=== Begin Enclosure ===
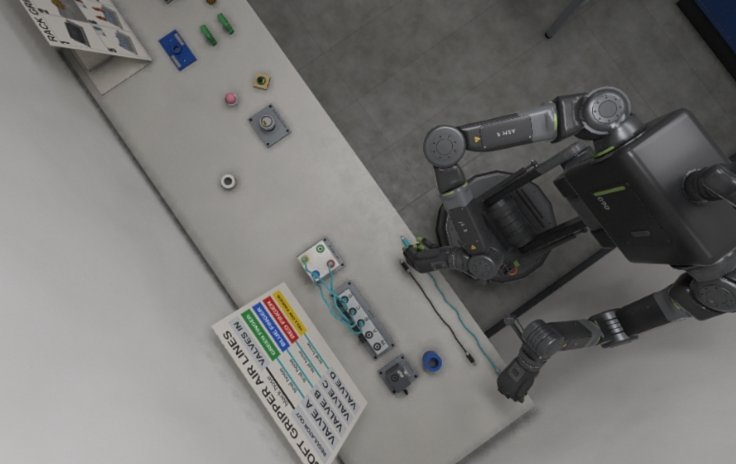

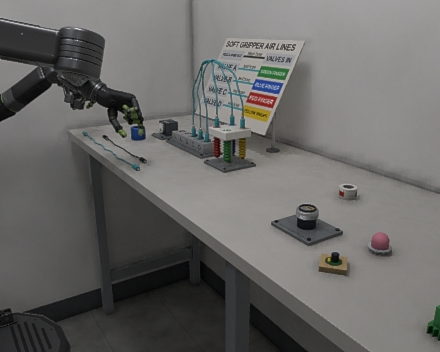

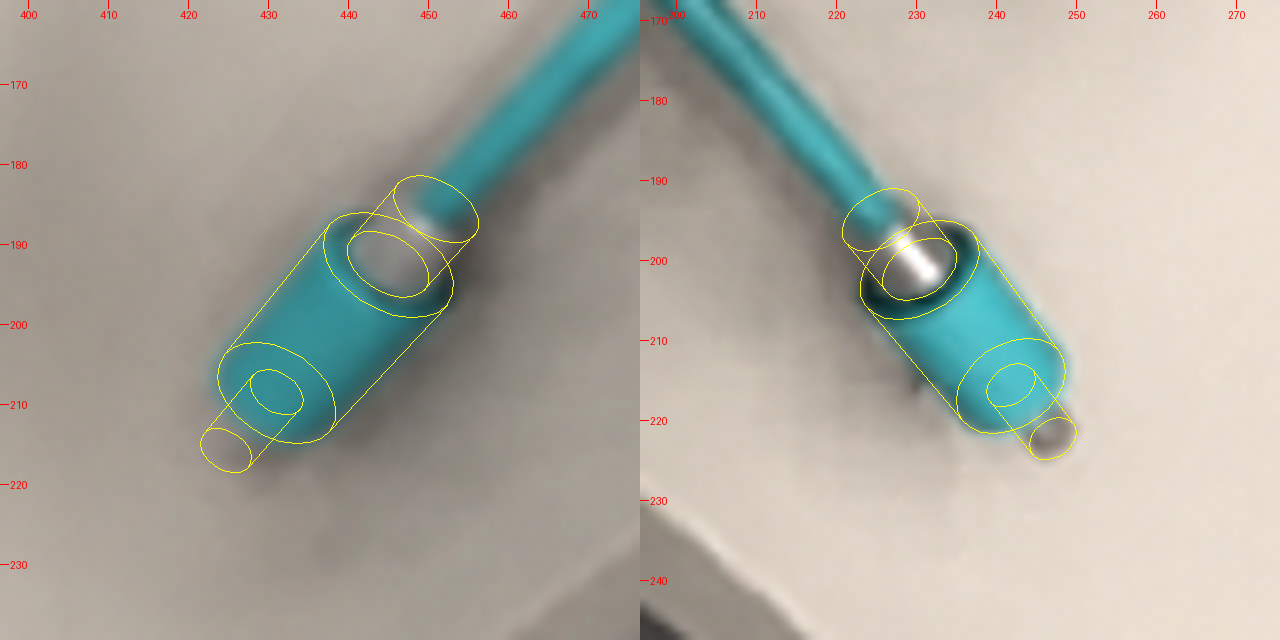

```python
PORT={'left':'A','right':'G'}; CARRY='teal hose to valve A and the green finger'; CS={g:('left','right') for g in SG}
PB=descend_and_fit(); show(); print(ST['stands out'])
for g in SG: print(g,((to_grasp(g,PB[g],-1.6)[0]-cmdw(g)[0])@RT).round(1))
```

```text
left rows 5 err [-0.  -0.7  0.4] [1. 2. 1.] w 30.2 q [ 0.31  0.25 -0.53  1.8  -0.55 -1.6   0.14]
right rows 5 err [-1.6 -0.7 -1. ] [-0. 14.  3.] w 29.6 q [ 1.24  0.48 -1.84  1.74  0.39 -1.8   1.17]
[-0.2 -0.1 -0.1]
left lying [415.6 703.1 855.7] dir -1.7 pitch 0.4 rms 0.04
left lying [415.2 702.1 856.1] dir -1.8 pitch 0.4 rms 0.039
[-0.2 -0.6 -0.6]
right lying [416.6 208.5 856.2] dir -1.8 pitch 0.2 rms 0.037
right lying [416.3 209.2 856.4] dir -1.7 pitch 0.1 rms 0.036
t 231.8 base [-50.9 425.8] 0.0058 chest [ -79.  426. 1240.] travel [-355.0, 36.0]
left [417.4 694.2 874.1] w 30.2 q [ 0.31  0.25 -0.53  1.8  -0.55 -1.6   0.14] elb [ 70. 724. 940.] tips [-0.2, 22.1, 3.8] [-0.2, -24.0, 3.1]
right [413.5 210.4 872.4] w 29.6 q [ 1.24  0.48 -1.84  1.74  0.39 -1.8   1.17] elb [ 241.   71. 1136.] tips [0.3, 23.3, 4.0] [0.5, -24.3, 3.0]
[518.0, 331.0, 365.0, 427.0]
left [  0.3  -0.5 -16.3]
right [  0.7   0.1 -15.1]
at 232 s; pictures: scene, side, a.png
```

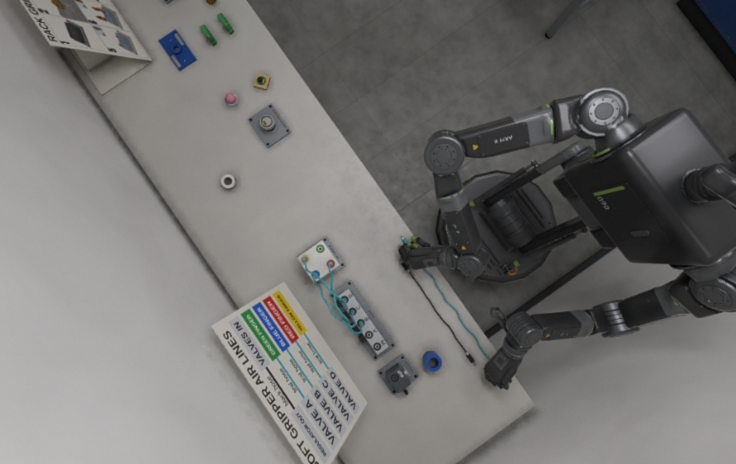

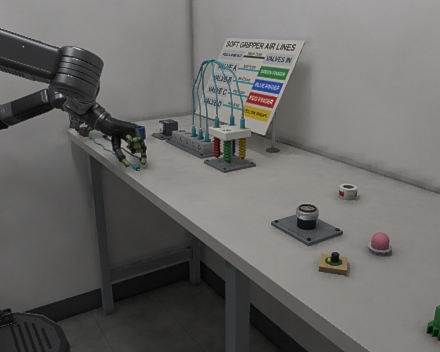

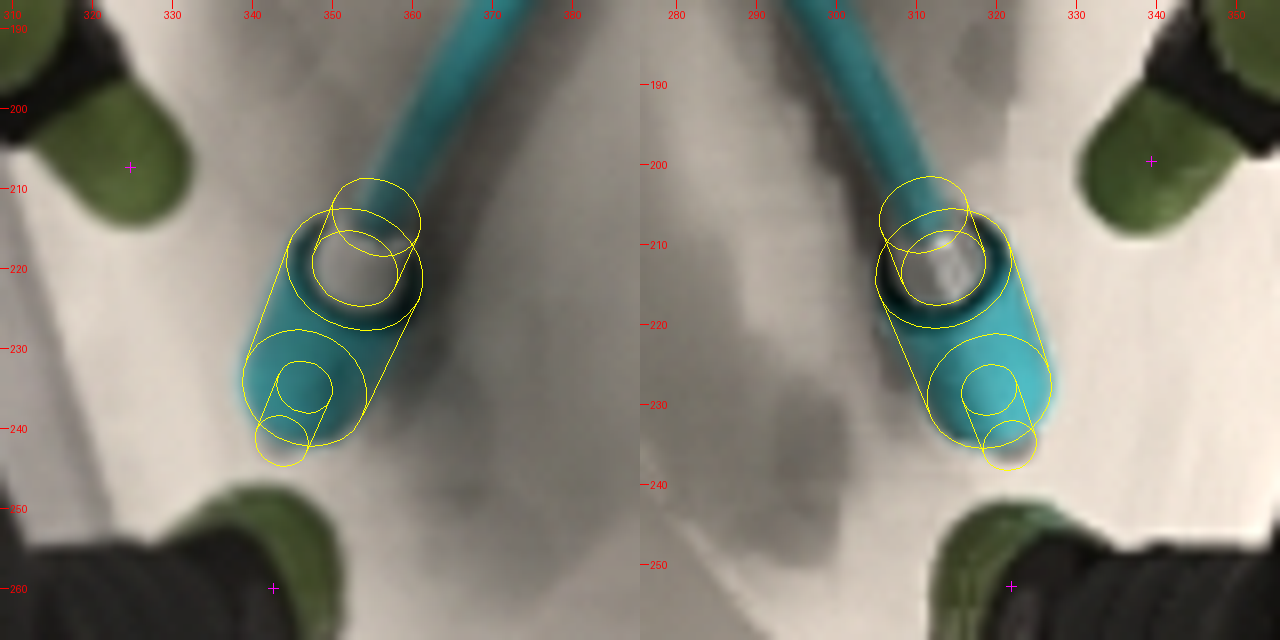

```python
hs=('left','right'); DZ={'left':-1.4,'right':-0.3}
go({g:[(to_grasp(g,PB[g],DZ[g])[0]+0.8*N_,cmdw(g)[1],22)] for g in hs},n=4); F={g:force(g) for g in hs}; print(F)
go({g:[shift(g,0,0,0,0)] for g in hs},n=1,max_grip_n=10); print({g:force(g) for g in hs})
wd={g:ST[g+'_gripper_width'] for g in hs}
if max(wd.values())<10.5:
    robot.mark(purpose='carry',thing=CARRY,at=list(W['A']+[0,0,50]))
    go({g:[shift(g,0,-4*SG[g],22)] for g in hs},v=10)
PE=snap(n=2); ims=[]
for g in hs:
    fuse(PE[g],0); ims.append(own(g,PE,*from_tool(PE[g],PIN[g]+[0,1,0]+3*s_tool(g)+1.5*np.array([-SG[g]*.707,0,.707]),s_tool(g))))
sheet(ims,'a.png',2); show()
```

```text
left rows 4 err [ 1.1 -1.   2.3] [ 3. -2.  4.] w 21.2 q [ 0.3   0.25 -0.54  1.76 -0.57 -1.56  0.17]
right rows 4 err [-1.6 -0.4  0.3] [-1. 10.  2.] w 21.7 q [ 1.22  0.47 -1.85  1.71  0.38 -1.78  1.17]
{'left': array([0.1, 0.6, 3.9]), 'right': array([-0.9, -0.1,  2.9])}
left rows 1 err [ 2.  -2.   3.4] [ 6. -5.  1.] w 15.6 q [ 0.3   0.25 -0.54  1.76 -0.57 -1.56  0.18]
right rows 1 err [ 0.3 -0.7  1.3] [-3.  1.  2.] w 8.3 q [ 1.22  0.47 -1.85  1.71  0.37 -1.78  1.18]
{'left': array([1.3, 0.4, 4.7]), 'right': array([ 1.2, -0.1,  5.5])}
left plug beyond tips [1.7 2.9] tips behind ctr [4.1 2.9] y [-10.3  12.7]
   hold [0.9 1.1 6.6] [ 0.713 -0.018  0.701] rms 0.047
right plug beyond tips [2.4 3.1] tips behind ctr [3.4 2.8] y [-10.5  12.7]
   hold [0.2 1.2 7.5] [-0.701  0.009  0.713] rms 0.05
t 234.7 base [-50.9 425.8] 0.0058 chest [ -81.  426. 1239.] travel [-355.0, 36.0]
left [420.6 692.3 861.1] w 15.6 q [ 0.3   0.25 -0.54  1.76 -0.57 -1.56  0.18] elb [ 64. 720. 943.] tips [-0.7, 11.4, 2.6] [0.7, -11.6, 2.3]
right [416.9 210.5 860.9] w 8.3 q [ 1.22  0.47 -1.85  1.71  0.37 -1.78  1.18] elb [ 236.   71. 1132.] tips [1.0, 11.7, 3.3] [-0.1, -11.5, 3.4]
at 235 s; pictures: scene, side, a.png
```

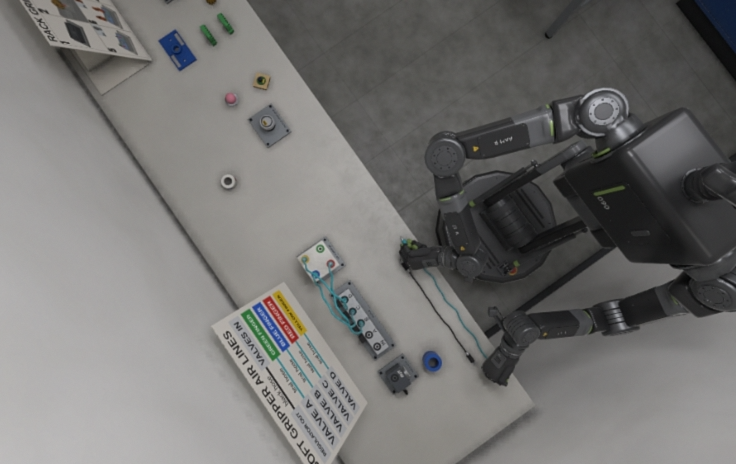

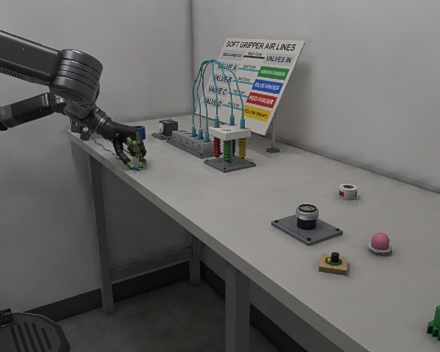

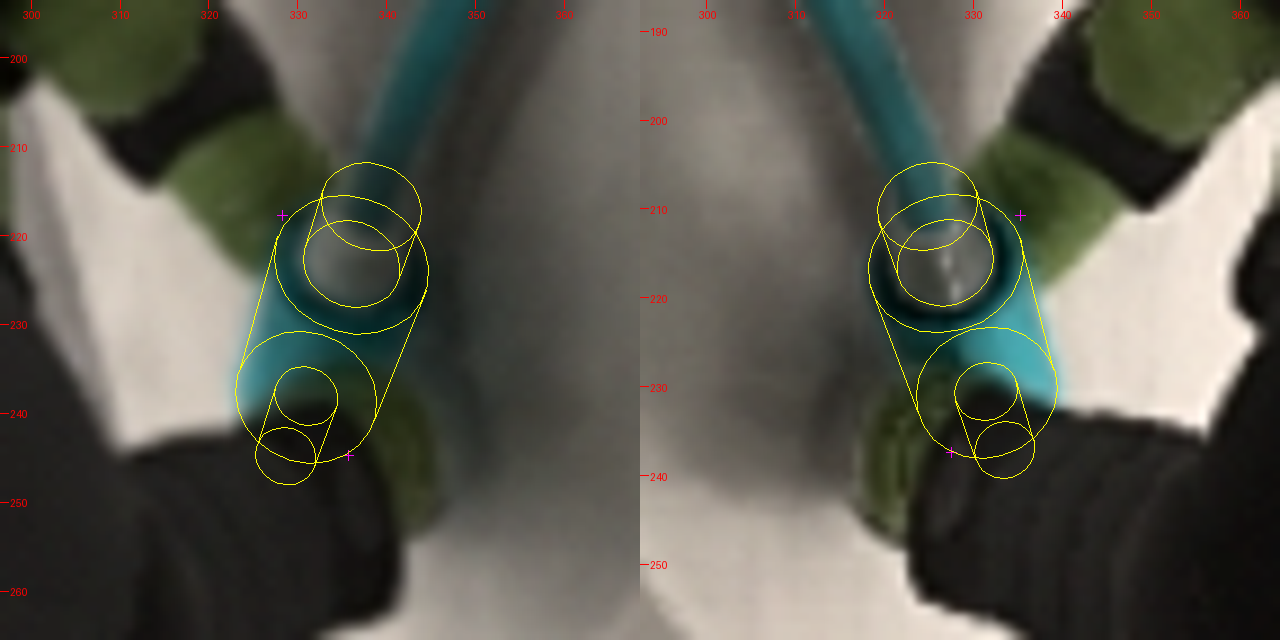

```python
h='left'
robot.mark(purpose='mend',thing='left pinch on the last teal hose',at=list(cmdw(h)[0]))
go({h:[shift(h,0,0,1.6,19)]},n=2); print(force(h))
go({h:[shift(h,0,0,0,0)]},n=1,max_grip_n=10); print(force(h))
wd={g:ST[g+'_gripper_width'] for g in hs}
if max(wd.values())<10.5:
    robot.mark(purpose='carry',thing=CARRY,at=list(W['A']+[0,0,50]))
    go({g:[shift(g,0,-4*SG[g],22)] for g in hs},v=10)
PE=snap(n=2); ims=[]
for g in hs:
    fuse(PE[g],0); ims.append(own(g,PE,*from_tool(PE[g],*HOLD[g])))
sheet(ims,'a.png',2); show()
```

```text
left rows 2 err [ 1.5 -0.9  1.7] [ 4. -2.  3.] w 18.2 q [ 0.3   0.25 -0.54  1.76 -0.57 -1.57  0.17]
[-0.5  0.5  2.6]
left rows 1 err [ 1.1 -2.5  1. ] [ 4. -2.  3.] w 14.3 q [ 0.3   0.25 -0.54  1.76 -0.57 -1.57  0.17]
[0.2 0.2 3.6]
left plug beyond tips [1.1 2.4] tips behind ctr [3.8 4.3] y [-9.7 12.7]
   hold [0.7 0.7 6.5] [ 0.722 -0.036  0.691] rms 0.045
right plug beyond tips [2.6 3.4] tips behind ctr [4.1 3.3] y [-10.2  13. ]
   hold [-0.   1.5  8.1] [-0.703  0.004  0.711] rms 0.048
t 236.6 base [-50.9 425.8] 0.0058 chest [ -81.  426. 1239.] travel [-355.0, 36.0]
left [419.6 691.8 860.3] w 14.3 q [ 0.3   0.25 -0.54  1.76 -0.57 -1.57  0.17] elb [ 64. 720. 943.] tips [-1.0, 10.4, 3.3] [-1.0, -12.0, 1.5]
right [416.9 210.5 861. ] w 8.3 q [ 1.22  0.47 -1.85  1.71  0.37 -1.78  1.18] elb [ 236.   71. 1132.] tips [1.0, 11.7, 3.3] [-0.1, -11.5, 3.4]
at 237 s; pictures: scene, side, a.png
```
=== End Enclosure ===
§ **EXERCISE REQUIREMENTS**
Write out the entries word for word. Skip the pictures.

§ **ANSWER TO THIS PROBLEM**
```python
PORT={'left':'A','right':'G'}; CARRY='teal hose to valve A and the green finger'; CS={g:('left','right') for g in SG}
PB=descend_and_fit(); show(); print(ST['stands out'])
for g in SG: print(g,((to_grasp(g,PB[g],-1.6)[0]-cmdw(g)[0])@RT).round(1))
```

```text
left rows 5 err [-0.  -0.7  0.4] [1. 2. 1.] w 30.2 q [ 0.31  0.25 -0.53  1.8  -0.55 -1.6   0.14]
right rows 5 err [-1.6 -0.7 -1. ] [-0. 14.  3.] w 29.6 q [ 1.24  0.48 -1.84  1.74  0.39 -1.8   1.17]
[-0.2 -0.1 -0.1]
left lying [415.6 703.1 855.7] dir -1.7 pitch 0.4 rms 0.04
left lying [415.2 702.1 856.1] dir -1.8 pitch 0.4 rms 0.039
[-0.2 -0.6 -0.6]
right lying [416.6 208.5 856.2] dir -1.8 pitch 0.2 rms 0.037
right lying [416.3 209.2 856.4] dir -1.7 pitch 0.1 rms 0.036
t 231.8 base [-50.9 425.8] 0.0058 chest [ -79.  426. 1240.] travel [-355.0, 36.0]
left [417.4 694.2 874.1] w 30.2 q [ 0.31  0.25 -0.53  1.8  -0.55 -1.6   0.14] elb [ 70. 724. 940.] tips [-0.2, 22.1, 3.8] [-0.2, -24.0, 3.1]
right [413.5 210.4 872.4] w 29.6 q [ 1.24  0.48 -1.84  1.74  0.39 -1.8   1.17] elb [ 241.   71. 1136.] tips [0.3, 23.3, 4.0] [0.5, -24.3, 3.0]
[518.0, 331.0, 365.0, 427.0]
left [  0.3  -0.5 -16.3]
right [  0.7   0.1 -15.1]
at 232 s; pictures: scene, side, a.png
```




```python
hs=('left','right'); DZ={'left':-1.4,'right':-0.3}
go({g:[(to_grasp(g,PB[g],DZ[g])[0]+0.8*N_,cmdw(g)[1],22)] for g in hs},n=4); F={g:force(g) for g in hs}; print(F)
go({g:[shift(g,0,0,0,0)] for g in hs},n=1,max_grip_n=10); print({g:force(g) for g in hs})
wd={g:ST[g+'_gripper_width'] for g in hs}
if max(wd.values())<10.5:
    robot.mark(purpose='carry',thing=CARRY,at=list(W['A']+[0,0,50]))
    go({g:[shift(g,0,-4*SG[g],22)] for g in hs},v=10)
PE=snap(n=2); ims=[]
for g in hs:
    fuse(PE[g],0); ims.append(own(g,PE,*from_tool(PE[g],PIN[g]+[0,1,0]+3*s_tool(g)+1.5*np.array([-SG[g]*.707,0,.707]),s_tool(g))))
sheet(ims,'a.png',2); show()
```

```text
left rows 4 err [ 1.1 -1.   2.3] [ 3. -2.  4.] w 21.2 q [ 0.3   0.25 -0.54  1.76 -0.57 -1.56  0.17]
right rows 4 err [-1.6 -0.4  0.3] [-1. 10.  2.] w 21.7 q [ 1.22  0.47 -1.85  1.71  0.38 -1.78  1.17]
{'left': array([0.1, 0.6, 3.9]), 'right': array([-0.9, -0.1,  2.9])}
left rows 1 err [ 2.  -2.   3.4] [ 6. -5.  1.] w 15.6 q [ 0.3   0.25 -0.54  1.76 -0.57 -1.56  0.18]
right rows 1 err [ 0.3 -0.7  1.3] [-3.  1.  2.] w 8.3 q [ 1.22  0.47 -1.85  1.71  0.37 -1.78  1.18]
{'left': array([1.3, 0.4, 4.7]), 'right': array([ 1.2, -0.1,  5.5])}
left plug beyond tips [1.7 2.9] tips behind ctr [4.1 2.9] y [-10.3  12.7]
   hold [0.9 1.1 6.6] [ 0.713 -0.018  0.701] rms 0.047
right plug beyond tips [2.4 3.1] tips behind ctr [3.4 2.8] y [-10.5  12.7]
   hold [0.2 1.2 7.5] [-0.701  0.009  0.713] rms 0.05
t 234.7 base [-50.9 425.8] 0.0058 chest [ -81.  426. 1239.] travel [-355.0, 36.0]
left [420.6 692.3 861.1] w 15.6 q [ 0.3   0.25 -0.54  1.76 -0.57 -1.56  0.18] elb [ 64. 720. 943.] tips [-0.7, 11.4, 2.6] [0.7, -11.6, 2.3]
right [416.9 210.5 860.9] w 8.3 q [ 1.22  0.47 -1.85  1.71  0.37 -1.78  1.18] elb [ 236.   71. 1132.] tips [1.0, 11.7, 3.3] [-0.1, -11.5, 3.4]
at 235 s; pictures: scene, side, a.png
```




```python
h='left'
robot.mark(purpose='mend',thing='left pinch on the last teal hose',at=list(cmdw(h)[0]))
go({h:[shift(h,0,0,1.6,19)]},n=2); print(force(h))
go({h:[shift(h,0,0,0,0)]},n=1,max_grip_n=10); print(force(h))
wd={g:ST[g+'_gripper_width'] for g in hs}
if max(wd.values())<10.5:
    robot.mark(purpose='carry',thing=CARRY,at=list(W['A']+[0,0,50]))
    go({g:[shift(g,0,-4*SG[g],22)] for g in hs},v=10)
PE=snap(n=2); ims=[]
for g in hs:
    fuse(PE[g],0); ims.append(own(g,PE,*from_tool(PE[g],*HOLD[g])))
sheet(ims,'a.png',2); show()
```

```text
left rows 2 err [ 1.5 -0.9  1.7] [ 4. -2.  3.] w 18.2 q [ 0.3   0.25 -0.54  1.76 -0.57 -1.57  0.17]
[-0.5  0.5  2.6]
left rows 1 err [ 1.1 -2.5  1. ] [ 4. -2.  3.] w 14.3 q [ 0.3   0.25 -0.54  1.76 -0.57 -1.57  0.17]
[0.2 0.2 3.6]
left plug beyond tips [1.1 2.4] tips behind ctr [3.8 4.3] y [-9.7 12.7]
   hold [0.7 0.7 6.5] [ 0.722 -0.036  0.691] rms 0.045
right plug beyond tips [2.6 3.4] tips behind ctr [4.1 3.3] y [-10.2  13. ]
   hold [-0.   1.5  8.1] [-0.703  0.004  0.711] rms 0.048
t 236.6 base [-50.9 425.8] 0.0058 chest [ -81.  426. 1239.] travel [-355.0, 36.0]
left [419.6 691.8 860.3] w 14.3 q [ 0.3   0.25 -0.54  1.76 -0.57 -1.57  0.17] elb [ 64. 720. 943.] tips [-1.0, 10.4, 3.3] [-1.0, -12.0, 1.5]
right [416.9 210.5 861. ] w 8.3 q [ 1.22  0.47 -1.85  1.71  0.37 -1.78  1.18] elb [ 236.   71. 1132.] tips [1.0, 11.7, 3.3] [-0.1, -11.5, 3.4]
at 237 s; pictures: scene, side, a.png
```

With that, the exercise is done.